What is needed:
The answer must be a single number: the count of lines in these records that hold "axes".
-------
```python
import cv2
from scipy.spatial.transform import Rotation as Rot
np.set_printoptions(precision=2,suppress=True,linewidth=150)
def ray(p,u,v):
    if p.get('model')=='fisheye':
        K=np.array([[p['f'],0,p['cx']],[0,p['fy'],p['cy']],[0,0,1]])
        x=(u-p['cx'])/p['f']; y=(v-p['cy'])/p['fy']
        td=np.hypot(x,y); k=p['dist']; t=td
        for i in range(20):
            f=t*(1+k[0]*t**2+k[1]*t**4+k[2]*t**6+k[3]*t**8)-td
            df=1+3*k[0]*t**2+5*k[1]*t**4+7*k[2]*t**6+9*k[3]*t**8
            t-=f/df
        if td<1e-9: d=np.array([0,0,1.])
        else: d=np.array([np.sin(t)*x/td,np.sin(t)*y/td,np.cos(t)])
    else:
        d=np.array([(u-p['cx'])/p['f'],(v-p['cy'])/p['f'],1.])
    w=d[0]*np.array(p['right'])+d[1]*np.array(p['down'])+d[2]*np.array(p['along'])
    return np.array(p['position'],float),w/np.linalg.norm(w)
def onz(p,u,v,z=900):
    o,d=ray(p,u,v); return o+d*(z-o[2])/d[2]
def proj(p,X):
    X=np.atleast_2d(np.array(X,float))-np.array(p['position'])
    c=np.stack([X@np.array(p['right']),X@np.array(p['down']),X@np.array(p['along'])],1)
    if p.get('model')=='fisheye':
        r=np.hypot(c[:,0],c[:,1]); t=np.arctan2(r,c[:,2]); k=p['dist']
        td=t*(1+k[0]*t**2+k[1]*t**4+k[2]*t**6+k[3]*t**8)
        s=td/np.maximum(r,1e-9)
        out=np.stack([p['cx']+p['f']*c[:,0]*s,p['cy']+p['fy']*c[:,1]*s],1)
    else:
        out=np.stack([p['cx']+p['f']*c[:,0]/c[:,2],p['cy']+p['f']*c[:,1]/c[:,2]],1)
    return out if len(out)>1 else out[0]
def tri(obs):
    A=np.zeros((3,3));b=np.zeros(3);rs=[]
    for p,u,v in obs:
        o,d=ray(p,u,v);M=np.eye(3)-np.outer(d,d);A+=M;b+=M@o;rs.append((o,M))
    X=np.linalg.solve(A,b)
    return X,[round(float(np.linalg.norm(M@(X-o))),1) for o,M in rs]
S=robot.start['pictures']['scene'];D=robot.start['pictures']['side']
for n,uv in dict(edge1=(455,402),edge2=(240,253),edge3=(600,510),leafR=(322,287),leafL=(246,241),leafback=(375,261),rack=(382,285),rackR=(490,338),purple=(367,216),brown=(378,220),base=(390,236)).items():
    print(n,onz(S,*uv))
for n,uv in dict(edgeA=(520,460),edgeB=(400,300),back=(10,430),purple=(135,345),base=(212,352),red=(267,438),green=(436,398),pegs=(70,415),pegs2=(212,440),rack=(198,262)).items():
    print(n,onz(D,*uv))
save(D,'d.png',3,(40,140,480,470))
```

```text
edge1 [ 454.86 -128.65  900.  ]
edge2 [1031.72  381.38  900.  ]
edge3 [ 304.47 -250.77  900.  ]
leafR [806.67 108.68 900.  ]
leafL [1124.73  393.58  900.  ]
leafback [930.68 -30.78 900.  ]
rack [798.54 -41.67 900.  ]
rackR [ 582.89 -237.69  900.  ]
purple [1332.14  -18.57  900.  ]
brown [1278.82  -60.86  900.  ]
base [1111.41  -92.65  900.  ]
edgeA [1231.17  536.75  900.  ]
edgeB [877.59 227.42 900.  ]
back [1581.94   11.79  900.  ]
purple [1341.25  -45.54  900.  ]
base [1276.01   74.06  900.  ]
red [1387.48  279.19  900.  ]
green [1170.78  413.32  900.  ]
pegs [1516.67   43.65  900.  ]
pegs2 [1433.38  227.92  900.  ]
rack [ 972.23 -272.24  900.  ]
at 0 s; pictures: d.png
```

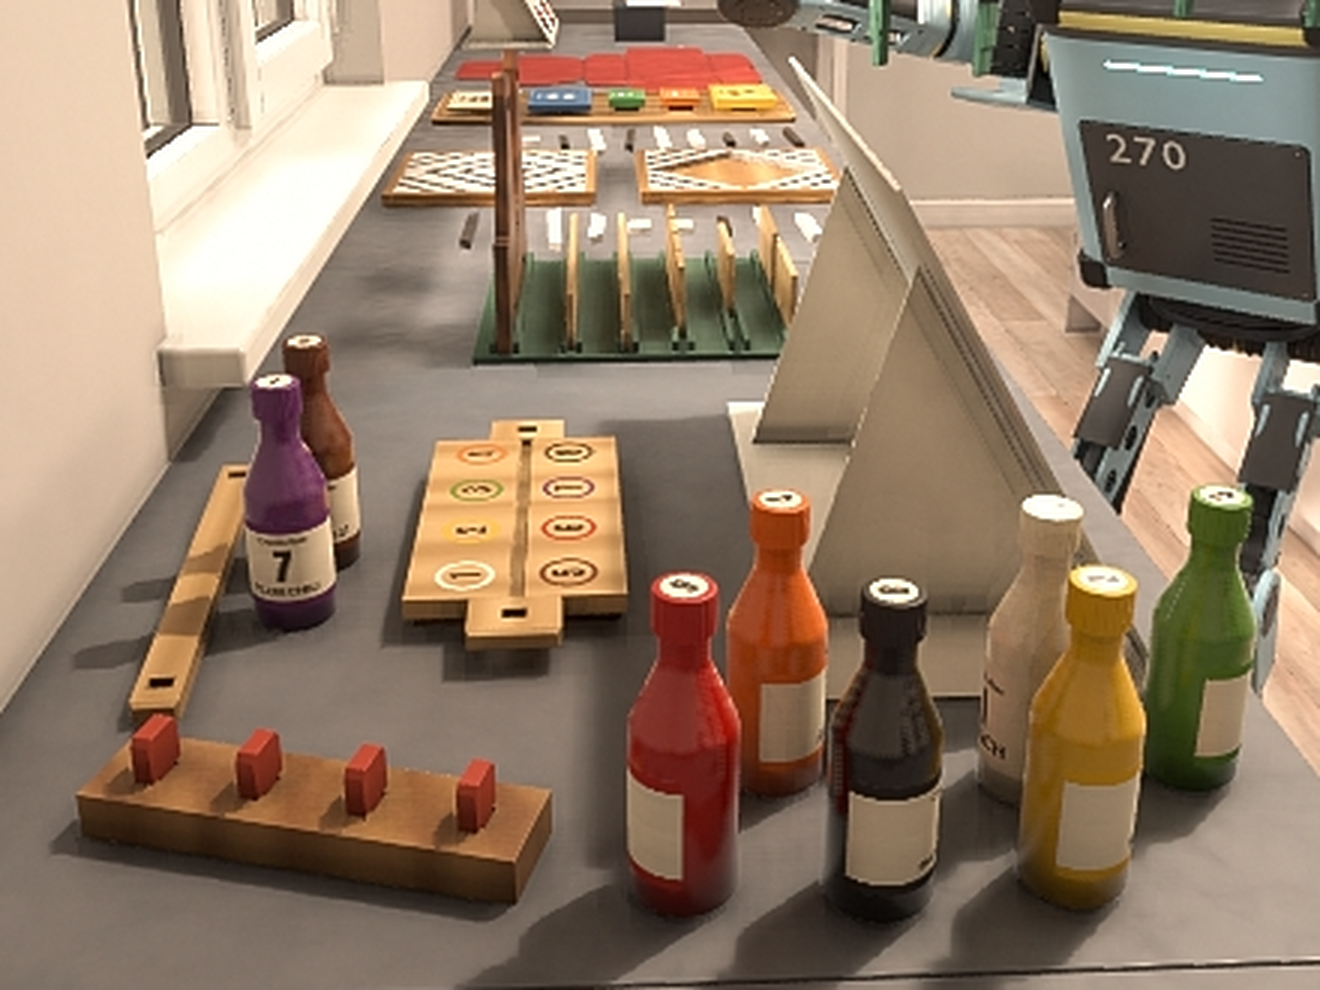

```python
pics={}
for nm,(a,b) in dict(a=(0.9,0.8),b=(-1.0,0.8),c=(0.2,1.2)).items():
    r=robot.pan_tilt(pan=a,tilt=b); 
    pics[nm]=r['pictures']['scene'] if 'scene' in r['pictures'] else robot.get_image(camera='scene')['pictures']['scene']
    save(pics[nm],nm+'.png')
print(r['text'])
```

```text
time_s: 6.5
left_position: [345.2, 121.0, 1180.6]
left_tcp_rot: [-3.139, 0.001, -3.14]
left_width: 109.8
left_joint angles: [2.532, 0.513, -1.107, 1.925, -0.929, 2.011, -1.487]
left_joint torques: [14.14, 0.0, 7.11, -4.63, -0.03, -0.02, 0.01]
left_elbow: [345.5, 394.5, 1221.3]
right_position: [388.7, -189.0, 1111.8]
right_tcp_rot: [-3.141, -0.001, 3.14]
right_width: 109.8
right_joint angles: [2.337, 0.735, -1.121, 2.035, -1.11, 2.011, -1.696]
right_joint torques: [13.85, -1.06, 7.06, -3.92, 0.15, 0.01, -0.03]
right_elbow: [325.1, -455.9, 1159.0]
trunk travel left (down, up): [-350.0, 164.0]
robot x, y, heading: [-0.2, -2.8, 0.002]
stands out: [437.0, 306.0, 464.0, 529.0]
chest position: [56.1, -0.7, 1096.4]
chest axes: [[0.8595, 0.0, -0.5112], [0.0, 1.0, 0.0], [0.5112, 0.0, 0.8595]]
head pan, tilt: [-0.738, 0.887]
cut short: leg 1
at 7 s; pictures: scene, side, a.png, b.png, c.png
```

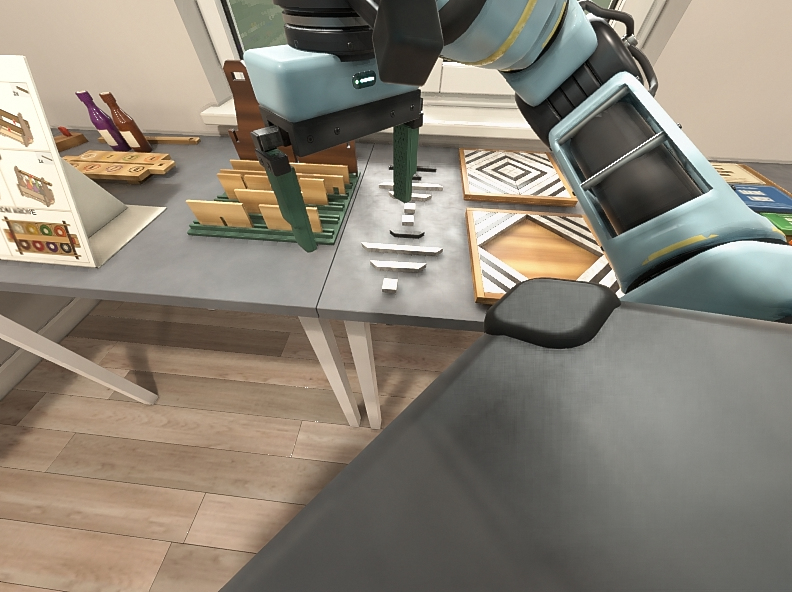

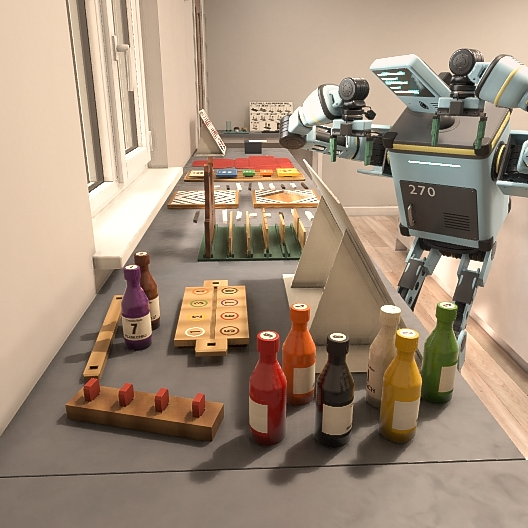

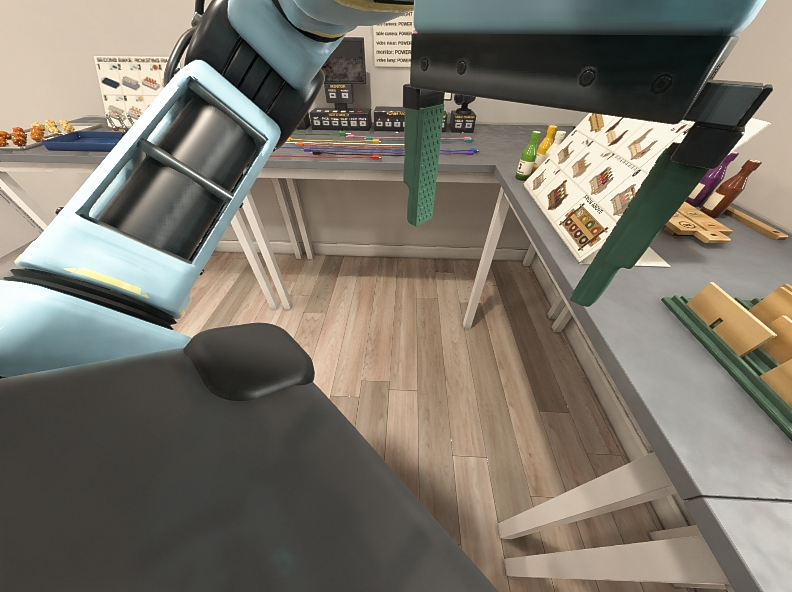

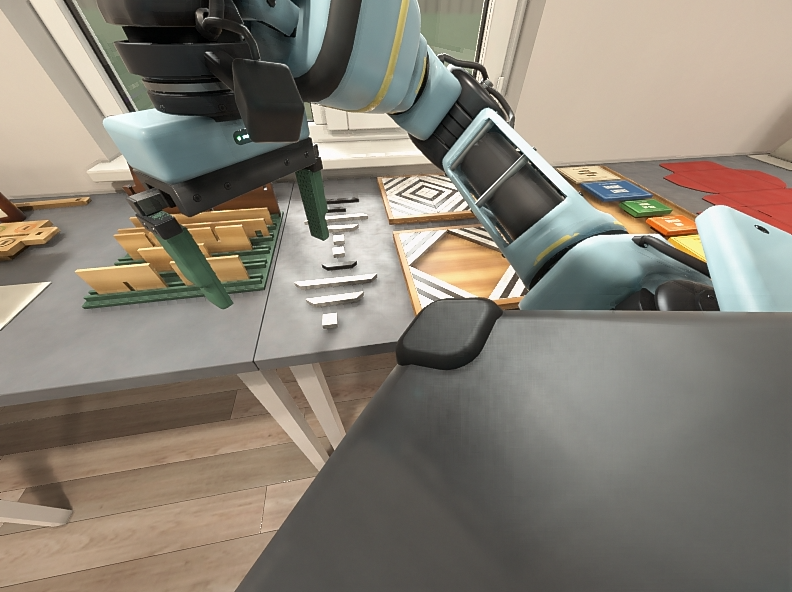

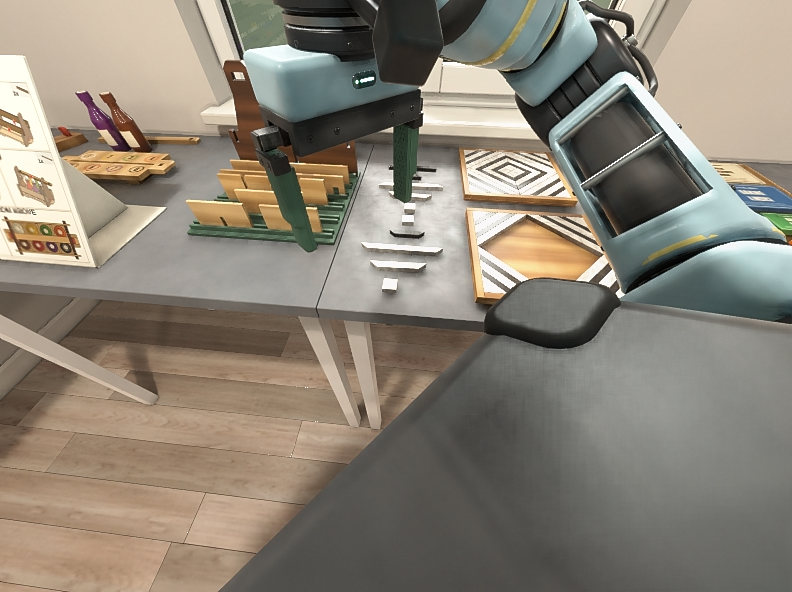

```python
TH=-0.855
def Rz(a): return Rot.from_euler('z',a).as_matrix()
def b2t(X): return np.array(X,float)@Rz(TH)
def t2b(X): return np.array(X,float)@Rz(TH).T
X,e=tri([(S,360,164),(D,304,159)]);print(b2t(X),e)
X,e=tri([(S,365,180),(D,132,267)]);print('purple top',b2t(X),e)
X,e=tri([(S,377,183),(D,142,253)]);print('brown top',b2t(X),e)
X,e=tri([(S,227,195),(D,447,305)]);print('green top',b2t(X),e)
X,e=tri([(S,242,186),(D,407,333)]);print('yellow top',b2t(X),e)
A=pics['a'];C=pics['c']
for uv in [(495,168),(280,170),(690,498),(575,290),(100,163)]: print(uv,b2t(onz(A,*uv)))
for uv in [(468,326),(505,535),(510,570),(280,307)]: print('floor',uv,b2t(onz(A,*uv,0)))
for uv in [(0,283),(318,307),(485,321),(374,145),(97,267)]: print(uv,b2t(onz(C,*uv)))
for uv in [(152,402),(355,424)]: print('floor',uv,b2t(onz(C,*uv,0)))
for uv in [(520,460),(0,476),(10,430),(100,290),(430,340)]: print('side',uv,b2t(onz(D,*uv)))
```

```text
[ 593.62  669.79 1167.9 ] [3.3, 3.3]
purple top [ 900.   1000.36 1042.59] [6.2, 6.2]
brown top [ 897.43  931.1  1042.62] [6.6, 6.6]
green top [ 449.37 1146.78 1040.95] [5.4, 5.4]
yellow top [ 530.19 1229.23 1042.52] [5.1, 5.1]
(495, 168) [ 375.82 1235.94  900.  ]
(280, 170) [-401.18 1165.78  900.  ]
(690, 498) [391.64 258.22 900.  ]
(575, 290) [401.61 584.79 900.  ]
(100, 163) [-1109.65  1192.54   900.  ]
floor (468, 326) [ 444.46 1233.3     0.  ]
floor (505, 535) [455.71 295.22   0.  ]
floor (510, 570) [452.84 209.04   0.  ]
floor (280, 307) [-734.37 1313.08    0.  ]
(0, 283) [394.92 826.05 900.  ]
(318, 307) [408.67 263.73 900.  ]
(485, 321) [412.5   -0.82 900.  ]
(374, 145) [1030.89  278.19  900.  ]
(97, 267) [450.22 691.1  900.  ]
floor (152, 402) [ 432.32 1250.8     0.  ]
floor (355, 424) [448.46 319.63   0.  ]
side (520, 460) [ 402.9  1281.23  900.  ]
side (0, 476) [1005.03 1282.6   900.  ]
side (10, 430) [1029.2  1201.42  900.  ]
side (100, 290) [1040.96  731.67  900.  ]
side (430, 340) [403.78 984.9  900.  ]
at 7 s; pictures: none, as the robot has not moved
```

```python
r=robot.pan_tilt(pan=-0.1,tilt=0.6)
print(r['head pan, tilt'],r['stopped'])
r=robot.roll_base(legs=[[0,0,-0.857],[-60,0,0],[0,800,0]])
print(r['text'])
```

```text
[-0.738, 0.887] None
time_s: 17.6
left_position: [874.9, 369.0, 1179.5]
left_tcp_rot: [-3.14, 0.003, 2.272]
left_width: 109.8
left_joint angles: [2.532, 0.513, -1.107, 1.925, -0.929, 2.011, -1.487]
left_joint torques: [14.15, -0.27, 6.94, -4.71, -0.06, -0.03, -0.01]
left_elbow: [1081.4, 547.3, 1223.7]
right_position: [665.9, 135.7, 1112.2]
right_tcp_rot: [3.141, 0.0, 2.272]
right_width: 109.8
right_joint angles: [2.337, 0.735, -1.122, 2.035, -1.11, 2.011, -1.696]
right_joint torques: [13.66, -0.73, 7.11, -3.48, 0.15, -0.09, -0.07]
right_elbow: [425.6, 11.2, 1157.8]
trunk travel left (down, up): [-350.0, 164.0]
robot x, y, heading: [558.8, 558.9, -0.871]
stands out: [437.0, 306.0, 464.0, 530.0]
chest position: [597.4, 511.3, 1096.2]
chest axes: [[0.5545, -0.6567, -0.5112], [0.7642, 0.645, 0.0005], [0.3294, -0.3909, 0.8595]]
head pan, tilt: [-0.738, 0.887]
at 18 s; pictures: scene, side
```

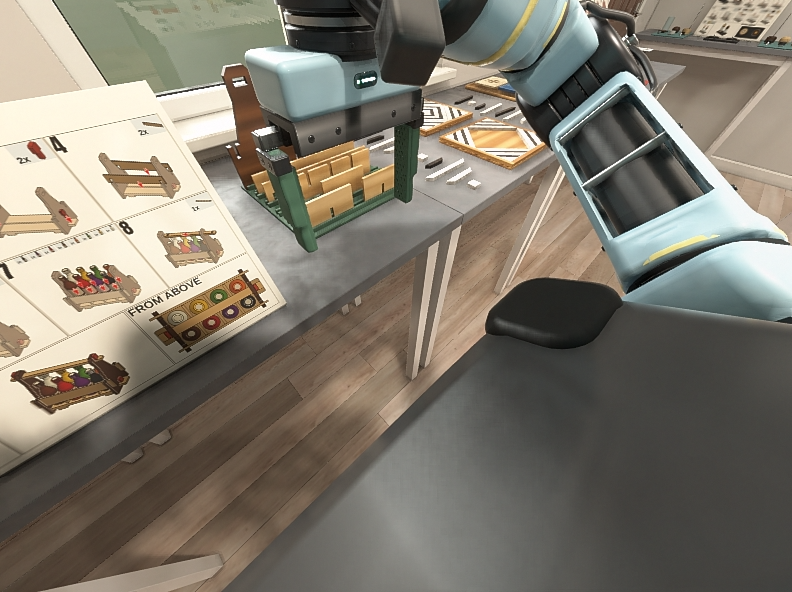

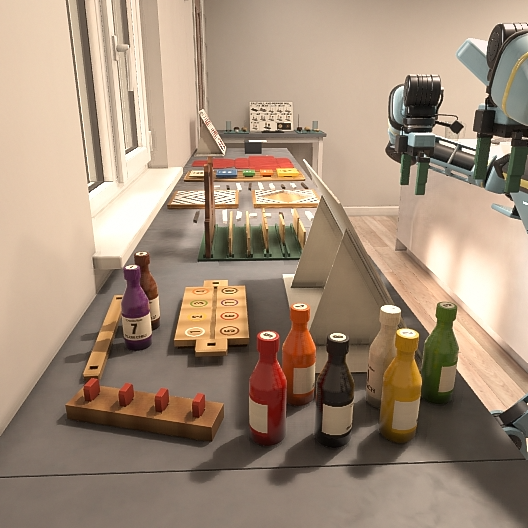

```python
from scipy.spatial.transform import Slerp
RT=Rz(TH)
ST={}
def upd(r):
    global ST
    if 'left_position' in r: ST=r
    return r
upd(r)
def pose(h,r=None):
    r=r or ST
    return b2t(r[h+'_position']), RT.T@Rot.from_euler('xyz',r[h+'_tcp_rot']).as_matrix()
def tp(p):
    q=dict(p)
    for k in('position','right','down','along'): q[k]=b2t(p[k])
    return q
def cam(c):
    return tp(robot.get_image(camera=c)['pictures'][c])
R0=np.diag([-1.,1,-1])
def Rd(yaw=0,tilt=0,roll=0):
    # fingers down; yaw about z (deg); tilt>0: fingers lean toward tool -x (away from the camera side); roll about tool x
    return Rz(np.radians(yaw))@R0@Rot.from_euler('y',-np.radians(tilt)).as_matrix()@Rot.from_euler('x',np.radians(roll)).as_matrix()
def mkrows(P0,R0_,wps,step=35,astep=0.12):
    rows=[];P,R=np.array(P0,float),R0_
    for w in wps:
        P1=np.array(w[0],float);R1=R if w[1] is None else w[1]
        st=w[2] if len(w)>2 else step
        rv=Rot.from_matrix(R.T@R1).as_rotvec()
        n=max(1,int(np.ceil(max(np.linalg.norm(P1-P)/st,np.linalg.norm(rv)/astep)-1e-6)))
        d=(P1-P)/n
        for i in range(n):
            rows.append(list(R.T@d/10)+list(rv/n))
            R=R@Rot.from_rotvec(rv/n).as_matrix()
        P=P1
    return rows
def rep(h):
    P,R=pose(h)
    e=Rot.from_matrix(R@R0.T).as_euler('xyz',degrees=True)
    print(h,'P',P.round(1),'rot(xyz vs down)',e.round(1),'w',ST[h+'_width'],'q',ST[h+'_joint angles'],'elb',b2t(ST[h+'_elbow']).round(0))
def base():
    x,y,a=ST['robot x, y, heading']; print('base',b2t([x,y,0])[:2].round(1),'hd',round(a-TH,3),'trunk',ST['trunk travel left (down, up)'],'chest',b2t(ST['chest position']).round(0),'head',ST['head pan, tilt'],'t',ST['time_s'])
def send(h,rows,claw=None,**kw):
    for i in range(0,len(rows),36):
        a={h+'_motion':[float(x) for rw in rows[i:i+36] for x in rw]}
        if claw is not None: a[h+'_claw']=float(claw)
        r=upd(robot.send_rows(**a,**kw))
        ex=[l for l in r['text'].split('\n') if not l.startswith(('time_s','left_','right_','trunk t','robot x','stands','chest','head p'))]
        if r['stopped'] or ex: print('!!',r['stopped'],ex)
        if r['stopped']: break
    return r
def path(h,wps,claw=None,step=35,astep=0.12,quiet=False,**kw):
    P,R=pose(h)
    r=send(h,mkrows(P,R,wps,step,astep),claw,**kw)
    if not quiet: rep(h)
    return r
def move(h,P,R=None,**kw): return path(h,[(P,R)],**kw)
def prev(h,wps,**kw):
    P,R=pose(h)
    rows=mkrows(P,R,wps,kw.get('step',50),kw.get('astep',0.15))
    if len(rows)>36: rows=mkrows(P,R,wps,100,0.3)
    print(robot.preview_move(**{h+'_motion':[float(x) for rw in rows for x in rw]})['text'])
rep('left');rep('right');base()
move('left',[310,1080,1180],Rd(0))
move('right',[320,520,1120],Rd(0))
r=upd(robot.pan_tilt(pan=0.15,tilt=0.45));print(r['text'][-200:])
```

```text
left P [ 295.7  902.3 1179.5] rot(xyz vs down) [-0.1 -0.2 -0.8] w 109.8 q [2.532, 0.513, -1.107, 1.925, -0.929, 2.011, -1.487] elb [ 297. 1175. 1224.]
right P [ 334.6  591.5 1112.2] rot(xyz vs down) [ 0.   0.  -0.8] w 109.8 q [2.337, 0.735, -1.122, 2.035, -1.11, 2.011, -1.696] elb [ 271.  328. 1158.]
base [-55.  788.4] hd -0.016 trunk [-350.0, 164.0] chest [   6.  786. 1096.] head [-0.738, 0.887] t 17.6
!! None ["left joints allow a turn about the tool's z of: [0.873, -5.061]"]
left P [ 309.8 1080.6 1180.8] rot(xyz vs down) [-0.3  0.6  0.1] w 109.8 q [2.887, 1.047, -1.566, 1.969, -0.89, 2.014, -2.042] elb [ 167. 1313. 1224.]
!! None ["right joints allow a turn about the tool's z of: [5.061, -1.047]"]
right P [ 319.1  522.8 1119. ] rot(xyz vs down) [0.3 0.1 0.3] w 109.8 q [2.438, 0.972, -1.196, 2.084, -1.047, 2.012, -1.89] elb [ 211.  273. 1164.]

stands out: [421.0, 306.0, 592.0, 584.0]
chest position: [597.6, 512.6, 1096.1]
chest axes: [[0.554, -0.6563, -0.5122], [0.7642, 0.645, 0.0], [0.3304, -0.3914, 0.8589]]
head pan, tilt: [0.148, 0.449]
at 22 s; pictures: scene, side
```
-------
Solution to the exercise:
3